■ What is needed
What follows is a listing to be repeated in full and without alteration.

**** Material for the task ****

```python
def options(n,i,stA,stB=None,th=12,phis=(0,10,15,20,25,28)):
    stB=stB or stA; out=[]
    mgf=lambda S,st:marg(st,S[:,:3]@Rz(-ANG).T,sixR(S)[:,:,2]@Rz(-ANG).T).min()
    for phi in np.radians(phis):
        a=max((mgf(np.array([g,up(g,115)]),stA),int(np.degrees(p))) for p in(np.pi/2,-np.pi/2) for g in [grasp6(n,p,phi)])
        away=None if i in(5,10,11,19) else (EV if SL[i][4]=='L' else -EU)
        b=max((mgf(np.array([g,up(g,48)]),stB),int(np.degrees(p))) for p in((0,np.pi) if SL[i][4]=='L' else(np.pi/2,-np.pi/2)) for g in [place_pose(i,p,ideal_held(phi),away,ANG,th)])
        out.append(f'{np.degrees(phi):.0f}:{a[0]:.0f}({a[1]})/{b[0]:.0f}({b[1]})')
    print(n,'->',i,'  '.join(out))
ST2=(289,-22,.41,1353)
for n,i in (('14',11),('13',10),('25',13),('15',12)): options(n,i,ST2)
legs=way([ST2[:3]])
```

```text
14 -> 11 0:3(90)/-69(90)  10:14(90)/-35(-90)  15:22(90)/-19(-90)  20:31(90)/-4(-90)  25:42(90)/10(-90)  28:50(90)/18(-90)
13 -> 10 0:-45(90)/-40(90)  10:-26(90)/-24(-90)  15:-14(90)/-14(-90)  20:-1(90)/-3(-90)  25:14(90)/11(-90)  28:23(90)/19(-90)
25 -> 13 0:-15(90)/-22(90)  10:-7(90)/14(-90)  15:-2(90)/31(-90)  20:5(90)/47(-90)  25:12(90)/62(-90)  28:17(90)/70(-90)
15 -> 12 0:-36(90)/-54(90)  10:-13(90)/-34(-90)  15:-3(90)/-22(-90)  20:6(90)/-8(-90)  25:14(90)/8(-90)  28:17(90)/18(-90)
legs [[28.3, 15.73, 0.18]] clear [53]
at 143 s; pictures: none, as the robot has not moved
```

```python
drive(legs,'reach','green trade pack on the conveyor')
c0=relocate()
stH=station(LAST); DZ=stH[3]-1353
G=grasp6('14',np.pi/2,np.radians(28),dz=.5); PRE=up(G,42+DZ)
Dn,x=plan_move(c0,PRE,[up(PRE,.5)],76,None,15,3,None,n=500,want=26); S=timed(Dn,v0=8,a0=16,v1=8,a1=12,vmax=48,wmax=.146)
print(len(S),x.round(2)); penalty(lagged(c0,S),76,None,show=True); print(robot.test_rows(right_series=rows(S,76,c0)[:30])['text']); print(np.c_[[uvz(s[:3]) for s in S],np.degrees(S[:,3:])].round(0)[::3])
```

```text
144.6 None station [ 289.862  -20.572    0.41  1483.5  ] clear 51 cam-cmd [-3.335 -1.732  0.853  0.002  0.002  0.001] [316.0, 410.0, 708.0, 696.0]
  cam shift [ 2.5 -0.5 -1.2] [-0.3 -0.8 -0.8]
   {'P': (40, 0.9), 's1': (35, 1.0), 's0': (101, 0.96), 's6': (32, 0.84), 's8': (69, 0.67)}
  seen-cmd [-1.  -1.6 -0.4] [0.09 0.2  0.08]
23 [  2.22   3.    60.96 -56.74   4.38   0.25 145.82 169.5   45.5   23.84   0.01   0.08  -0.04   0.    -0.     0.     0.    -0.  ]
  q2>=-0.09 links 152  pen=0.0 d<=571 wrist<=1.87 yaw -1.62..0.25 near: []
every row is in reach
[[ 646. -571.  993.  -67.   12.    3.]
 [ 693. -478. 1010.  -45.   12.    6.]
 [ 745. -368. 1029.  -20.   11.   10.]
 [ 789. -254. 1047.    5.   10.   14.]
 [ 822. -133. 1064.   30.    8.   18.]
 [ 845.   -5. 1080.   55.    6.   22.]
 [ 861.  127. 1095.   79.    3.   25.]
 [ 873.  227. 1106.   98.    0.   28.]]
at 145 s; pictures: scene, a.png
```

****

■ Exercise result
```python
def options(n,i,stA,stB=None,th=12,phis=(0,10,15,20,25,28)):
    stB=stB or stA; out=[]
    mgf=lambda S,st:marg(st,S[:,:3]@Rz(-ANG).T,sixR(S)[:,:,2]@Rz(-ANG).T).min()
    for phi in np.radians(phis):
        a=max((mgf(np.array([g,up(g,115)]),stA),int(np.degrees(p))) for p in(np.pi/2,-np.pi/2) for g in [grasp6(n,p,phi)])
        away=None if i in(5,10,11,19) else (EV if SL[i][4]=='L' else -EU)
        b=max((mgf(np.array([g,up(g,48)]),stB),int(np.degrees(p))) for p in((0,np.pi) if SL[i][4]=='L' else(np.pi/2,-np.pi/2)) for g in [place_pose(i,p,ideal_held(phi),away,ANG,th)])
        out.append(f'{np.degrees(phi):.0f}:{a[0]:.0f}({a[1]})/{b[0]:.0f}({b[1]})')
    print(n,'->',i,'  '.join(out))
ST2=(289,-22,.41,1353)
for n,i in (('14',11),('13',10),('25',13),('15',12)): options(n,i,ST2)
legs=way([ST2[:3]])
```

```text
14 -> 11 0:3(90)/-69(90)  10:14(90)/-35(-90)  15:22(90)/-19(-90)  20:31(90)/-4(-90)  25:42(90)/10(-90)  28:50(90)/18(-90)
13 -> 10 0:-45(90)/-40(90)  10:-26(90)/-24(-90)  15:-14(90)/-14(-90)  20:-1(90)/-3(-90)  25:14(90)/11(-90)  28:23(90)/19(-90)
25 -> 13 0:-15(90)/-22(90)  10:-7(90)/14(-90)  15:-2(90)/31(-90)  20:5(90)/47(-90)  25:12(90)/62(-90)  28:17(90)/70(-90)
15 -> 12 0:-36(90)/-54(90)  10:-13(90)/-34(-90)  15:-3(90)/-22(-90)  20:6(90)/-8(-90)  25:14(90)/8(-90)  28:17(90)/18(-90)
legs [[28.3, 15.73, 0.18]] clear [53]
at 143 s; pictures: none, as the robot has not moved
```

```python
drive(legs,'reach','green trade pack on the conveyor')
c0=relocate()
stH=station(LAST); DZ=stH[3]-1353
G=grasp6('14',np.pi/2,np.radians(28),dz=.5); PRE=up(G,42+DZ)
Dn,x=plan_move(c0,PRE,[up(PRE,.5)],76,None,15,3,None,n=500,want=26); S=timed(Dn,v0=8,a0=16,v1=8,a1=12,vmax=48,wmax=.146)
print(len(S),x.round(2)); penalty(lagged(c0,S),76,None,show=True); print(robot.test_rows(right_series=rows(S,76,c0)[:30])['text']); print(np.c_[[uvz(s[:3]) for s in S],np.degrees(S[:,3:])].round(0)[::3])
```

```text
144.6 None station [ 289.862  -20.572    0.41  1483.5  ] clear 51 cam-cmd [-3.335 -1.732  0.853  0.002  0.002  0.001] [316.0, 410.0, 708.0, 696.0]
  cam shift [ 2.5 -0.5 -1.2] [-0.3 -0.8 -0.8]
   {'P': (40, 0.9), 's1': (35, 1.0), 's0': (101, 0.96), 's6': (32, 0.84), 's8': (69, 0.67)}
  seen-cmd [-1.  -1.6 -0.4] [0.09 0.2  0.08]
23 [  2.22   3.    60.96 -56.74   4.38   0.25 145.82 169.5   45.5   23.84   0.01   0.08  -0.04   0.    -0.     0.     0.    -0.  ]
  q2>=-0.09 links 152  pen=0.0 d<=571 wrist<=1.87 yaw -1.62..0.25 near: []
every row is in reach
[[ 646. -571.  993.  -67.   12.    3.]
 [ 693. -478. 1010.  -45.   12.    6.]
 [ 745. -368. 1029.  -20.   11.   10.]
 [ 789. -254. 1047.    5.   10.   14.]
 [ 822. -133. 1064.   30.    8.   18.]
 [ 845.   -5. 1080.   55.    6.   22.]
 [ 861.  127. 1095.   79.    3.   25.]
 [ 873.  227. 1106.   98.    0.   28.]]
at 145 s; pictures: scene, a.png
```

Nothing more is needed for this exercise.